A map of the electron density is produced, into which we fit the known amino acid sequence to produce a skeleton-like representation that shows the protein structure in a more user-friendly form. This is amazingly good fun, but becomes increasingly difficult the poorer the quality of diffraction observed.
Figure 3: A well diffracting crystal will give high resolution maps (left), where individual atoms can be distinguished and it is easy to build in the correct model (centre). Poor diffraction gives only a vague outline of electron density, making it difficult to correctly position atoms (right).
Our in-house X-ray diffractometer is equipped with a robotic sample changer allowing us to screen large numbers of crystals in a completely automated manner. Crystals, typically no larger than 0.1mm, are harvested in loops and stored in liquid nitrogen (-196 °C). They are screened for their ability to diffract X-rays and the best used to collect a complete data set. Using this instrument, a full dataset can be collected in a few hours and over 100 crystals can be tested in one day.
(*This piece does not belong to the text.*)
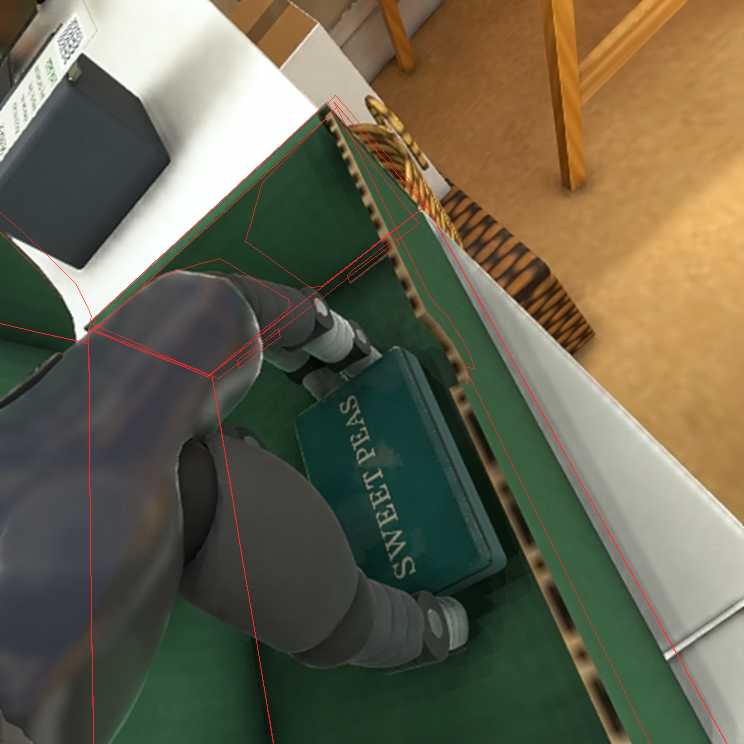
The collection of data on a 2D detector is incomplete because a light wave has not only an amplitude (related to the intensity), but also a phase, which is systematically lost in a measurement. In diffraction experiments, the phase part of the wave contains valuable information about the crystal. If there is a pre-existing structure that is similar enough to our target (typically >30% sequence identity) then we can use that to recover the phase information. However, where no such model exists, there are several routes available to recover this information with the most common route being via an anomalous dispersion experiment. These experiments can take advantage of naturally present anomalous absorbers within the crystal. These can be elements such as sulfur in cysteine residues, or iodine atoms soaked in as part of the crystallisation protocol, both of which may be detected with in-house (λ=1.54 Å) radiation. Alternatively, we can produce protein in which the sulfur in methionine has been replaced with selenium, or soak in one of any number of compounds containing atoms that will produce an anomalous signal.
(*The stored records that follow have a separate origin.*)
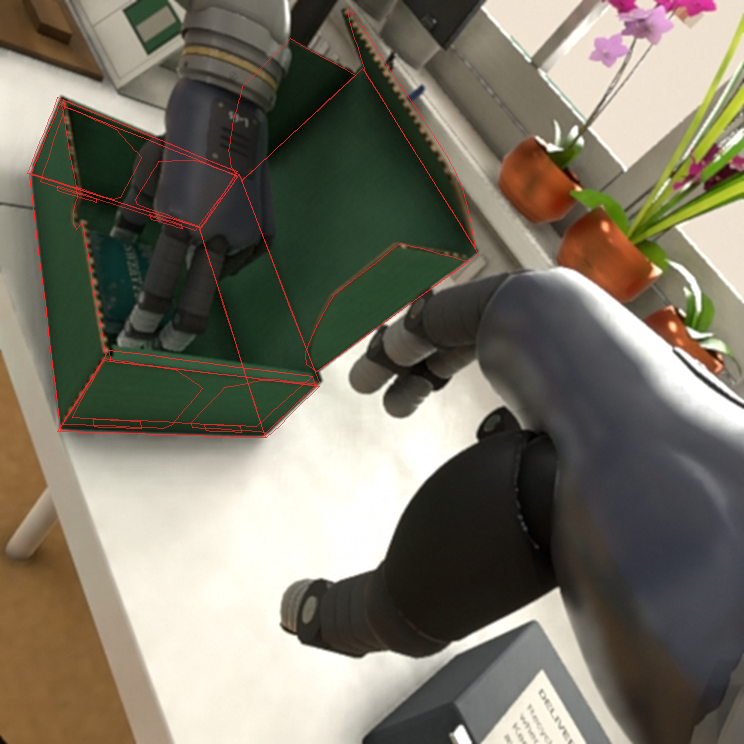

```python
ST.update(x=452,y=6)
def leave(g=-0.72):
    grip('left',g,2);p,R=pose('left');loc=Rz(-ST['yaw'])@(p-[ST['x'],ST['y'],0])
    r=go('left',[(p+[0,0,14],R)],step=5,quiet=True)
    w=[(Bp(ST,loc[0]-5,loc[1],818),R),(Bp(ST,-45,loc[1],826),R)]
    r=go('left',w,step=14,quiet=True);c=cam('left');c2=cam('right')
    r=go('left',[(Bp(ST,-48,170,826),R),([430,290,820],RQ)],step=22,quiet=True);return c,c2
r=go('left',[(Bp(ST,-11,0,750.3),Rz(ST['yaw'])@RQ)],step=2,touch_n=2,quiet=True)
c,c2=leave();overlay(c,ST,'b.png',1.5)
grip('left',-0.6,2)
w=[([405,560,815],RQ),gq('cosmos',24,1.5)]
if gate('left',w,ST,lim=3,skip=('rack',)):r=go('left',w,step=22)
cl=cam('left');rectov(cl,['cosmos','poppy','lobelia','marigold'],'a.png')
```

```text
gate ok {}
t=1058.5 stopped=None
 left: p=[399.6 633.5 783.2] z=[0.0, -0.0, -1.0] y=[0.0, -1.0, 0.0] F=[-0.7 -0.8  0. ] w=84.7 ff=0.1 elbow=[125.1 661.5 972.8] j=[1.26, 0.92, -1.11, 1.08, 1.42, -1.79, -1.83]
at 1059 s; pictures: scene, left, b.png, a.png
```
Single wavelength Anomalous Dispersion (SAD) or Multiwavelength Anomalous Dispersion (MAD) measurements are then performed, in which the wavelength of the X-rays is tuned to be near or at the natural absorption wavelength of the selected element in the macromolecule. One limitation of in-house systems is that the X-ray wavelength is fixed (again, in our case λ=1.54 Å). Therefore, the wavelength required may be beyond the capability of the in-house system, so instead we take our samples to facilities called synchrotrons which can produce X-rays across a wide range of wavelengths. Synchrotrons also have the advantage in allowing data to be collected from smaller, poorly diffracting crystals and generally data collection is extremely rapid.
Figure 4: A. Our in-house diffractometer, CCD detector and ACTOR sample changer; B. Schematic representation of a synchrotron; C. The Diamond synchrotron radiation source (Rutherford Appleton Laboratories, Didcot, UK).